Gard left Core Design in 1997. With Tomb Raider already an established hit, Core was no longer giving Gard the creative freedom he originally had. In the end, he was given the choice of making a Tomb Raider port for the Nintendo 64, or working on Core's vision for Tomb Raider II. Neither option appealed to him, so he left the company. Gard had been headhunted by other software companies including Interplay and Shiny Entertainment (which prematurely announced that it had hired Gard) but did not take up their offers of employment.

In 1997, he formed the company Confounding Factor along with co-developer Paul Douglas, who had worked with Gard on Tomb Raider. Galleon was announced soon after. The game had a protracted development period and was released in 2004 on Microsoft's Xbox.

===2000s: Return on Tomb Raider===
After the closure of Confounding Factor, Gard was re-hired by Eidos (then publisher and copyright holder of the Tomb Raider series) to work with Crystal Dynamics on a reboot of the Tomb Raider franchise, beginning with Tomb Raider: Legend. While initially hired as a creative consultant, his work became "hands on" during the production and eventually included Lara's visual redesign, overseeing character design and creation, co-writing the story, designing and implementing parts of the character movement system, and directing the cinematics.

The next game in the series, Tomb Raider: Anniversary, was a re-imagining of the original Tomb Raider. It was co-developed by Crystal Dynamics and Buzz Monkey Software. Gard's role on Anniversary was limited to "story consultant", while also adding his voice to the audio commentary included in the game.
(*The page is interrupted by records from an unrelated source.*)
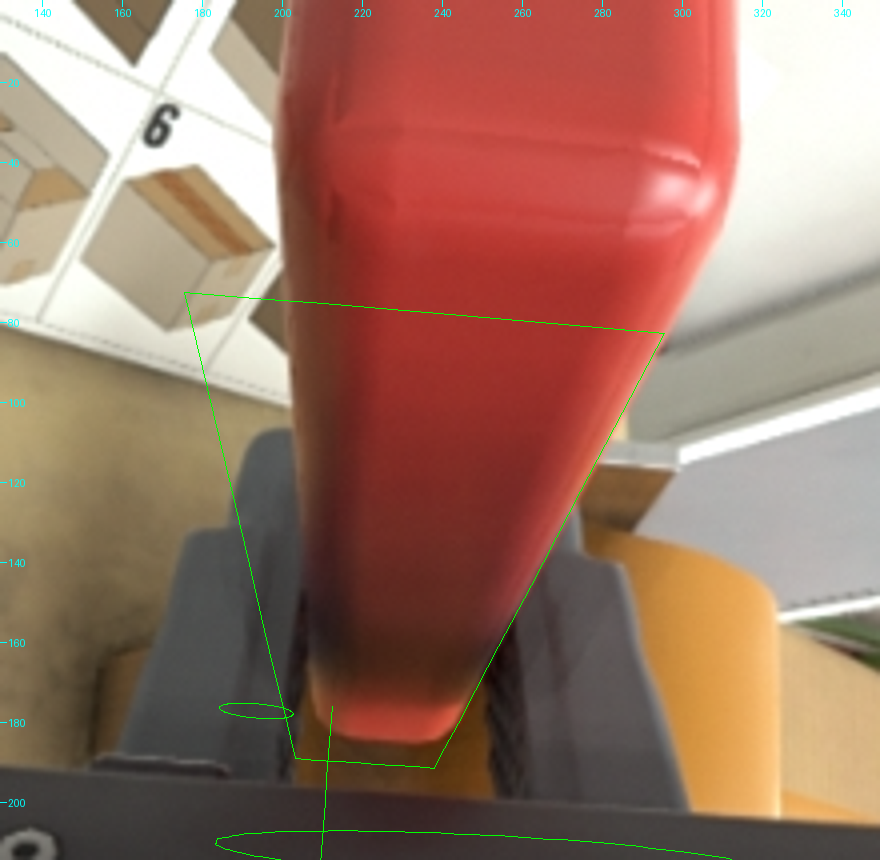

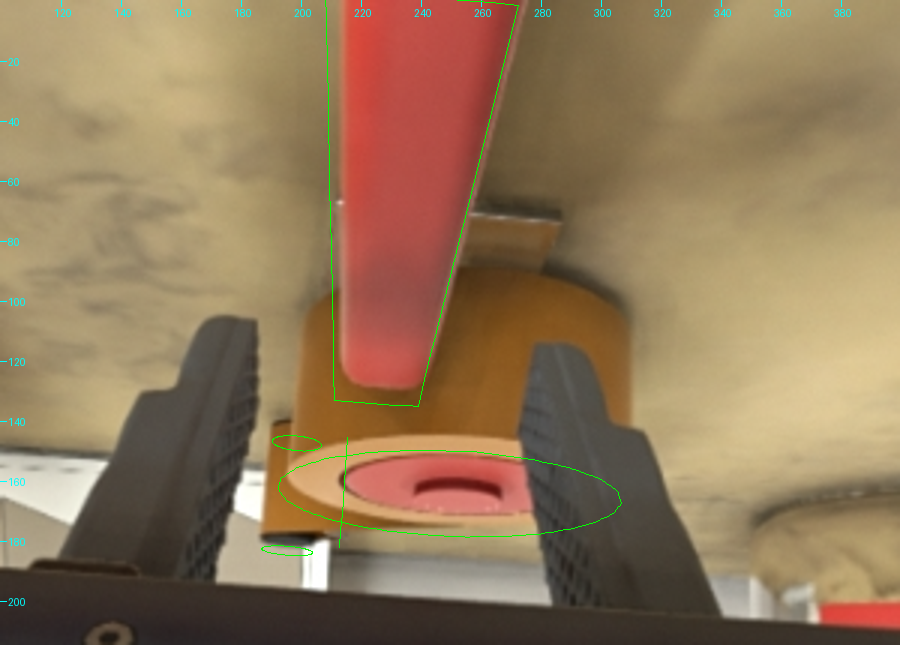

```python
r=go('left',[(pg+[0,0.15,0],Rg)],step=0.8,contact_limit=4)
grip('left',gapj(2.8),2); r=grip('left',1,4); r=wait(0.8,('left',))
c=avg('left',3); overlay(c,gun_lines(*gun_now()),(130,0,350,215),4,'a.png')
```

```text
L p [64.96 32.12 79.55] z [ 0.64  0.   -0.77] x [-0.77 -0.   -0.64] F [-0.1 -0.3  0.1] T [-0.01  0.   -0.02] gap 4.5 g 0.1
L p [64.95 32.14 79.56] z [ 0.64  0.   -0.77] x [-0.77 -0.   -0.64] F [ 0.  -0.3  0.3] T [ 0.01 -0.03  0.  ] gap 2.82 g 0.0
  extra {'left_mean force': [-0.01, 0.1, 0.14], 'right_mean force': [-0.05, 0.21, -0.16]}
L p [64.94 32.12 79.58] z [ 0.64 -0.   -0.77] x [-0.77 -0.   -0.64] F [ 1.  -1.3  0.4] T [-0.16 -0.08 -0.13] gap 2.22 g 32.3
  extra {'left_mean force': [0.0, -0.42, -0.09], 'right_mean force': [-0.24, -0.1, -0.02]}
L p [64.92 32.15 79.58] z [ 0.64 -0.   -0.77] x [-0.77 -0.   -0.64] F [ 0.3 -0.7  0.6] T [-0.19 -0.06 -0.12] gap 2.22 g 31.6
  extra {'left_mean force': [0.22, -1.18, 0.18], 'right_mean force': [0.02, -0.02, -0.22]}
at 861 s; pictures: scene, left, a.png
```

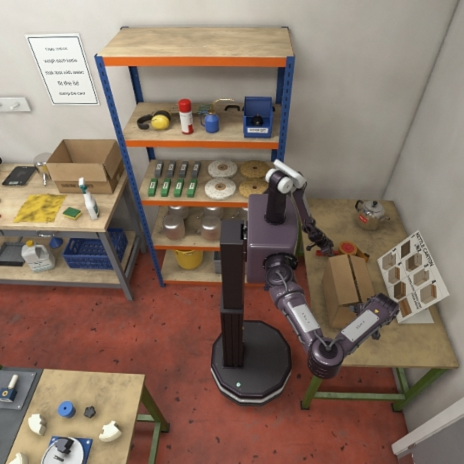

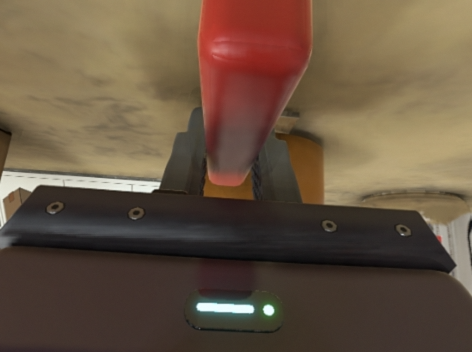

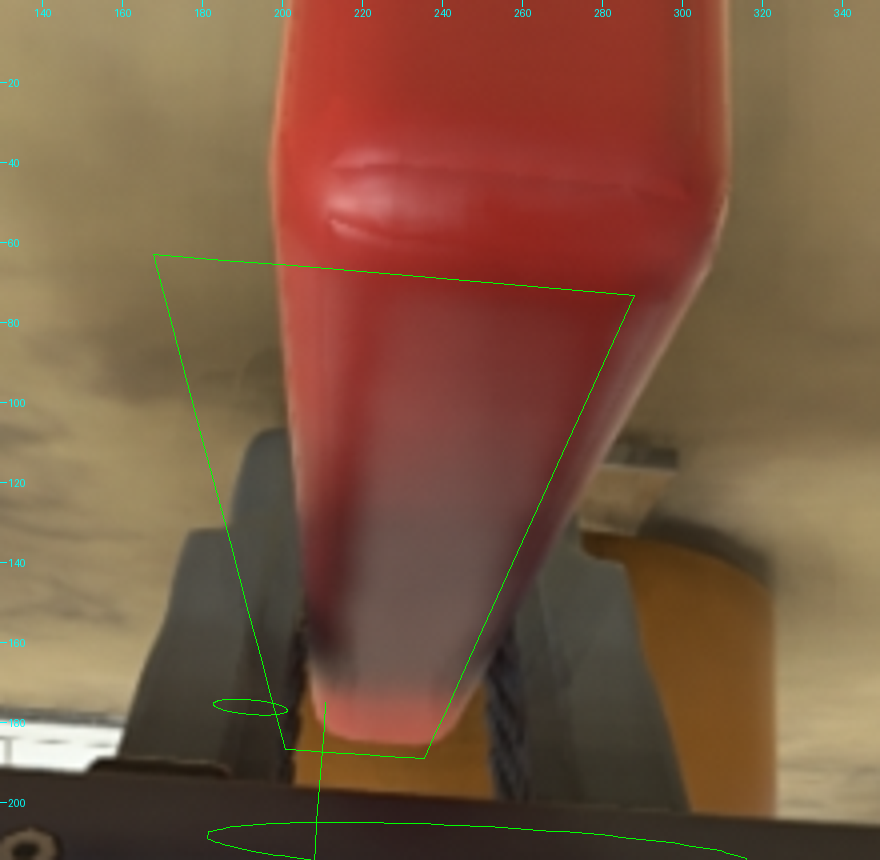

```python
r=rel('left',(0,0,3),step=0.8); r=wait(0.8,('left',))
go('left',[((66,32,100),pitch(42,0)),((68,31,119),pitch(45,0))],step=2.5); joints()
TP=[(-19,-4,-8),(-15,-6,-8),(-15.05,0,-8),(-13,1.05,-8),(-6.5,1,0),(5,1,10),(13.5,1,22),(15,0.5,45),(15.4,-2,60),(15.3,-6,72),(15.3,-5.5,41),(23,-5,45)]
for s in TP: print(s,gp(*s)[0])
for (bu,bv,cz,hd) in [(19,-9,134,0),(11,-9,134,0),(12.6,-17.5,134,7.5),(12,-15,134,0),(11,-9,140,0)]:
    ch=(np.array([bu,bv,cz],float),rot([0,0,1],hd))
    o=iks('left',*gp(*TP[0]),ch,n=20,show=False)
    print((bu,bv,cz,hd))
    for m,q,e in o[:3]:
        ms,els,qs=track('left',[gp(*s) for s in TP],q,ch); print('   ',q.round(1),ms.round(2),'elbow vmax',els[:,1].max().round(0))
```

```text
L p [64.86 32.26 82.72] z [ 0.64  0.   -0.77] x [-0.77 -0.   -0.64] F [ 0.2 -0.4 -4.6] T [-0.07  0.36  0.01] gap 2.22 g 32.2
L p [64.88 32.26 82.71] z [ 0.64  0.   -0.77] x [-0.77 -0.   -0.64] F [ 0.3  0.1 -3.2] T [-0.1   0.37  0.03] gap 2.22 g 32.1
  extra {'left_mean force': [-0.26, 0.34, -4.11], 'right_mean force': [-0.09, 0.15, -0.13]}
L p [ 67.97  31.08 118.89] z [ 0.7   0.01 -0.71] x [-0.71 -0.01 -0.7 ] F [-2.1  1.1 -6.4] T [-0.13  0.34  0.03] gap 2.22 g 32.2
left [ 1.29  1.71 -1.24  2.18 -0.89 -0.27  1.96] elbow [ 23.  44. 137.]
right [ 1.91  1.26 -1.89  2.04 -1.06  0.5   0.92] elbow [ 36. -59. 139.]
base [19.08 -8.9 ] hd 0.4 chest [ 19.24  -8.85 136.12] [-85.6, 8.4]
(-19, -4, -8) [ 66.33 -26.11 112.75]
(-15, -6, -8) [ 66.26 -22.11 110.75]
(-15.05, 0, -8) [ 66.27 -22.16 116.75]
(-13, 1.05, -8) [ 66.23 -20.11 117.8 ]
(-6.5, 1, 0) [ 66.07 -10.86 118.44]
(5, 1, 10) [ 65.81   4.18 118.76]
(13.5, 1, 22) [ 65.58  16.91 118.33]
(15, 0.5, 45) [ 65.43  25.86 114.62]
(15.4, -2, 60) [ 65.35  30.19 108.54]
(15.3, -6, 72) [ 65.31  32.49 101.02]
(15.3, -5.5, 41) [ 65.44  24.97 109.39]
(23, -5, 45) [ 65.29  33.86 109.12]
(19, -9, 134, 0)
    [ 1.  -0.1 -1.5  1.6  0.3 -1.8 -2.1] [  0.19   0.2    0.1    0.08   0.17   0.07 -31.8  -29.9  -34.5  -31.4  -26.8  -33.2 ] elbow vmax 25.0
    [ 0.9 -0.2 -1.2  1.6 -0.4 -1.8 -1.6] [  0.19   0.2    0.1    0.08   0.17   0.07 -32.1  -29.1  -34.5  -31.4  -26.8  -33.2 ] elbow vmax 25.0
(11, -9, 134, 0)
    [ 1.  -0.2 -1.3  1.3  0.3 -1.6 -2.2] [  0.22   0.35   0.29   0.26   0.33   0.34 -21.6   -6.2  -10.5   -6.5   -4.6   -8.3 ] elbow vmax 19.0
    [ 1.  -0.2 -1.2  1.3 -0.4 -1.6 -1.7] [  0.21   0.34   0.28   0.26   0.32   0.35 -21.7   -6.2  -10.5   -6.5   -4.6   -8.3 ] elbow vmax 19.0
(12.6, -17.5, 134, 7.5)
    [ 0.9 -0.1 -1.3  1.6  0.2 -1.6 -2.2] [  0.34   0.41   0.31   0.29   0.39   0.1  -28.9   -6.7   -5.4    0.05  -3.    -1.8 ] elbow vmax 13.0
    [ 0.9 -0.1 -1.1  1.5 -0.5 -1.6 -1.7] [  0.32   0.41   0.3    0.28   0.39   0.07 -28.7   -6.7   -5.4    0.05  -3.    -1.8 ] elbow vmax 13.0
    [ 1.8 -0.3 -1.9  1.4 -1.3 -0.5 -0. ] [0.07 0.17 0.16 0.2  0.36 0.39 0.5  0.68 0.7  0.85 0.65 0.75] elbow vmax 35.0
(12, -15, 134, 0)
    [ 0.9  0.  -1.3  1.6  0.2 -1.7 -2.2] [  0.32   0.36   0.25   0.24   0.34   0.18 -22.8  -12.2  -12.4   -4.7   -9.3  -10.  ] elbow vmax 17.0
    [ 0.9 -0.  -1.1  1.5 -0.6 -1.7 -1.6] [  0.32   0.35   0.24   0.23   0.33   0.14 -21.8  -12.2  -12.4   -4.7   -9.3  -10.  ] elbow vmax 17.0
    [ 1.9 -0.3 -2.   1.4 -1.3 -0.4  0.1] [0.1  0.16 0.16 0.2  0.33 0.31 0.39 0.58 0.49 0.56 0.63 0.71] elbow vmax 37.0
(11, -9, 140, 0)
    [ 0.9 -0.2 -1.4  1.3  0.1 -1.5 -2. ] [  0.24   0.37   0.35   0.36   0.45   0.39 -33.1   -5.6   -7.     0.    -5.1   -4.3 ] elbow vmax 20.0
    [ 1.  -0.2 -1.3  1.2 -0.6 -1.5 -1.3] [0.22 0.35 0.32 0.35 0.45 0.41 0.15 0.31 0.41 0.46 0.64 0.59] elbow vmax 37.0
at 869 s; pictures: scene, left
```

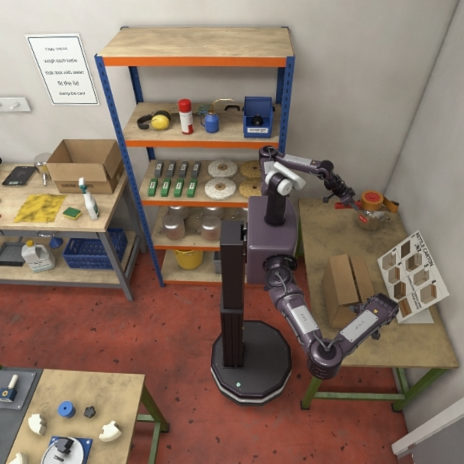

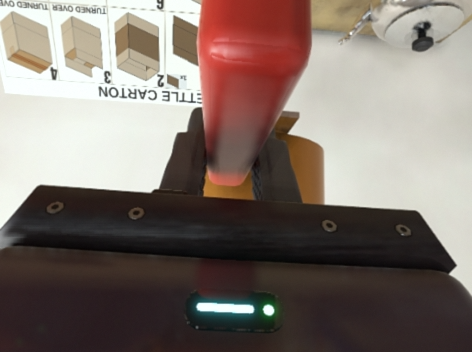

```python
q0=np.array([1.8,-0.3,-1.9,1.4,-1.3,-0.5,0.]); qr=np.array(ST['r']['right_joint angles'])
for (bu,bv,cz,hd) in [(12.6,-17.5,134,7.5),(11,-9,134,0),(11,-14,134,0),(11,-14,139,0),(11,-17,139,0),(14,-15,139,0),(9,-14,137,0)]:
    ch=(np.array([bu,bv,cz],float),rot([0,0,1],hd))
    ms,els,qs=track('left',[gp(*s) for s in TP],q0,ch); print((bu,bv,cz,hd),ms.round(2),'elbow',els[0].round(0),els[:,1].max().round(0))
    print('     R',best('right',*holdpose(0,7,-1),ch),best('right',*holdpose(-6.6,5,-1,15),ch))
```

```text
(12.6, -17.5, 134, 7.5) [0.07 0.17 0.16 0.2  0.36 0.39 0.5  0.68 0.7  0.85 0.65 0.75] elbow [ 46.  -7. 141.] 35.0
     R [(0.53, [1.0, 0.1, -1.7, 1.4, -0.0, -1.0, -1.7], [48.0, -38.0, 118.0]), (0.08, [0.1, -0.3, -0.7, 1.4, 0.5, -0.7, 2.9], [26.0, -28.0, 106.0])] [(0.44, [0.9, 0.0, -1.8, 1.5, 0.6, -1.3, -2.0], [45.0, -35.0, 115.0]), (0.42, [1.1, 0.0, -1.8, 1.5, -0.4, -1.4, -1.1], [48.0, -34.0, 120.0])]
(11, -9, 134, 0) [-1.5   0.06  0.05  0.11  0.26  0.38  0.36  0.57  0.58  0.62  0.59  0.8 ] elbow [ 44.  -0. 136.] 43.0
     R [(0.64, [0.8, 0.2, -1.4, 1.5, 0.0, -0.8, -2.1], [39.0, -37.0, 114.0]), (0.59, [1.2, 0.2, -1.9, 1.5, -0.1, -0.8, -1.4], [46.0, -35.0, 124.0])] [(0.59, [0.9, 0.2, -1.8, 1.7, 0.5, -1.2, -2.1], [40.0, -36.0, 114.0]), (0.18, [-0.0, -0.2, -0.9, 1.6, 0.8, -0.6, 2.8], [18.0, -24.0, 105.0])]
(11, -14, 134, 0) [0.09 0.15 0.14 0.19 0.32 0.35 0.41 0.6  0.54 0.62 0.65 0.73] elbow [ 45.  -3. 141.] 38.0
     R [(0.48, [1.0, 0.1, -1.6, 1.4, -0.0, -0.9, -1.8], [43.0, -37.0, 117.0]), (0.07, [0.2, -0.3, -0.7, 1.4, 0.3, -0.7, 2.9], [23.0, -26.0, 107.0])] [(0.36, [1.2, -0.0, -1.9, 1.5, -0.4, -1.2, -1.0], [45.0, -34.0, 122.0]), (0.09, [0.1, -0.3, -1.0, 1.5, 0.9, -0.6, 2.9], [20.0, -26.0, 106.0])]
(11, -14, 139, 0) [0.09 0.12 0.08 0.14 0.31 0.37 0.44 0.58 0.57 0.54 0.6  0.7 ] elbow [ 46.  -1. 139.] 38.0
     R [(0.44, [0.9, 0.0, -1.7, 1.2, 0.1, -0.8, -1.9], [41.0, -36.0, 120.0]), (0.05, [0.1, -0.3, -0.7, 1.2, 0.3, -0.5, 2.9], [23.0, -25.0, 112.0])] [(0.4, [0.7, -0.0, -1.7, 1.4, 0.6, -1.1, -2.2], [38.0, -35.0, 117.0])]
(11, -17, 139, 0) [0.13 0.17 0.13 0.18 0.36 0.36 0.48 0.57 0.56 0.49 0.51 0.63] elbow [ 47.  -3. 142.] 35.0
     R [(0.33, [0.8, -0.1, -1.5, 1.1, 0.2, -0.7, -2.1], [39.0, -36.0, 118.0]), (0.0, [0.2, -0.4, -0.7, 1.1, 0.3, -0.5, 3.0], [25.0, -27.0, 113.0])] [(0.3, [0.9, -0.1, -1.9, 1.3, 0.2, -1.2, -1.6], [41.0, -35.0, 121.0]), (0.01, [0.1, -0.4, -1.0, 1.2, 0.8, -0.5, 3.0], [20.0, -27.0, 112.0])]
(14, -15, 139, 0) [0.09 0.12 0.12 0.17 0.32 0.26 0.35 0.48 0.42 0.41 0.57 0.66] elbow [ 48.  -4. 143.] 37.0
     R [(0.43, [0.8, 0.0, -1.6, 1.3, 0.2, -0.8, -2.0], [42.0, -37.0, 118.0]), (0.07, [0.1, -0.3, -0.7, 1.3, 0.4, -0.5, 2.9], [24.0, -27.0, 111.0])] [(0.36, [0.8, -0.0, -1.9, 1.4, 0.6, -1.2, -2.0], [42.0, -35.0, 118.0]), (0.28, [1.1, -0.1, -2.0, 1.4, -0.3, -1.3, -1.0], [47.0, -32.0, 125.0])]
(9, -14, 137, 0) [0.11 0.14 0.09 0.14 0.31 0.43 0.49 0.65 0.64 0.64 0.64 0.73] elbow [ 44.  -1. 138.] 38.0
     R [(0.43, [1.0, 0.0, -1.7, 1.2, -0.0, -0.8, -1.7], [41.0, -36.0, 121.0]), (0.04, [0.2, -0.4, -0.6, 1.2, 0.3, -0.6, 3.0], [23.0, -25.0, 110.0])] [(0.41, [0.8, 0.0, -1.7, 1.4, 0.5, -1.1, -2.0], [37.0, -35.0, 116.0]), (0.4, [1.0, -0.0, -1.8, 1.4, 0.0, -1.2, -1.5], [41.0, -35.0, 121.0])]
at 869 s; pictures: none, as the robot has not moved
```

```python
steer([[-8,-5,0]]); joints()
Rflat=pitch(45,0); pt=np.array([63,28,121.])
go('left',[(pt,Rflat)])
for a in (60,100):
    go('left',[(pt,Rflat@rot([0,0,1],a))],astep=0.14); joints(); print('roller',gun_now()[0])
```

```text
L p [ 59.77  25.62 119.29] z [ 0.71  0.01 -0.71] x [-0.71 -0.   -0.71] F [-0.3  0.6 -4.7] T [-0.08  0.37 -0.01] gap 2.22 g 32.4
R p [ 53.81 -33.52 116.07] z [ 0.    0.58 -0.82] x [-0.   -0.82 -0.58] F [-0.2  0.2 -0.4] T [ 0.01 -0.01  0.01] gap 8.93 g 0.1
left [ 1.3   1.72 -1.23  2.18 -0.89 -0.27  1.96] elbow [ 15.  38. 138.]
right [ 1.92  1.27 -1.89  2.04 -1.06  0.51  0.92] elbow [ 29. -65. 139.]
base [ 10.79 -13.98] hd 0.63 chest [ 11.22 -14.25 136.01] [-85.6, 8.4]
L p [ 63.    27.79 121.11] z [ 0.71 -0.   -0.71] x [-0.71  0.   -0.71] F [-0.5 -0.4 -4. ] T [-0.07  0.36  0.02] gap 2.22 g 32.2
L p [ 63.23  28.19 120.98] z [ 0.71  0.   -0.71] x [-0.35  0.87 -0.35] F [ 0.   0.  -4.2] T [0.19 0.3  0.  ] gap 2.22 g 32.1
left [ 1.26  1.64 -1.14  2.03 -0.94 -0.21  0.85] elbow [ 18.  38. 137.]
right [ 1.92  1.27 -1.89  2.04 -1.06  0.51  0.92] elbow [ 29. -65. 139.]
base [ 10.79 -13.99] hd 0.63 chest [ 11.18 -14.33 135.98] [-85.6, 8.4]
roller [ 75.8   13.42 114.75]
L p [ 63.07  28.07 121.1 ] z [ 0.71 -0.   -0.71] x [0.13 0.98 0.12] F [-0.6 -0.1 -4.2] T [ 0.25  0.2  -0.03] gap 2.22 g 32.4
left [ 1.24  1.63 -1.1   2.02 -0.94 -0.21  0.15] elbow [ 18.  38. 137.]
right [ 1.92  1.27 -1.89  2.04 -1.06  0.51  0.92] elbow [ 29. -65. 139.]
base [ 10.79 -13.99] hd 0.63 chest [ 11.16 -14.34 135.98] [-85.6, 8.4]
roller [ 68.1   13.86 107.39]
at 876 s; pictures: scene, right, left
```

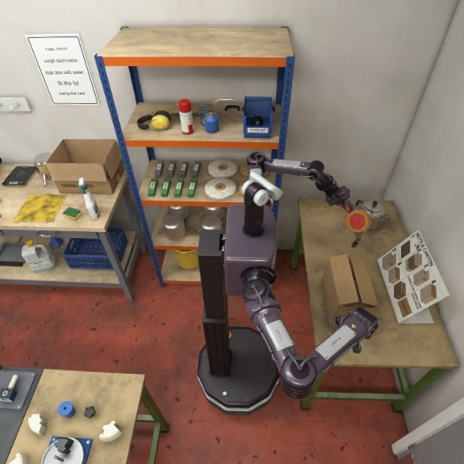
For Tomb Raider: Underworld, Gard's work included co-writing the story, directing the cinematics, voice direction, motion capture direction (along with camera setup and managing the animators and lighters), and directing the European TV advert for the game. Gard and Eric Lindstrom received a nomination for "Best Writing in a Video Game" by the Writers Guild of America for their work on Underworld.

===2010s: Otherworld, Ninja Gaiden Z, and a new studio===
From 2010 to 2012, he worked on a webcomic called Otherworld. From 2012 to 2014 Gard was the game director for Yaiba: Ninja Gaiden Z at Spark Unlimited.

In 2014 Gard founded a new studio called Tangentlemen, where he would work as director on PlayStation VR title Here They Lie.

He has been the owner of Cathuria Games since 2019, where he worked on indie game Dream Cycle.

==Inspiration==
Gard listed Ultima Underworld: The Stygian Abyss, EverQuest, Super Mario 64, The Legend of Zelda: Ocarina of Time, Full Throttle, Star Wars: X-Wing, Power Stone, Stunt Island, Spindizzy, and Super Bomberman as his favourite games in 2000.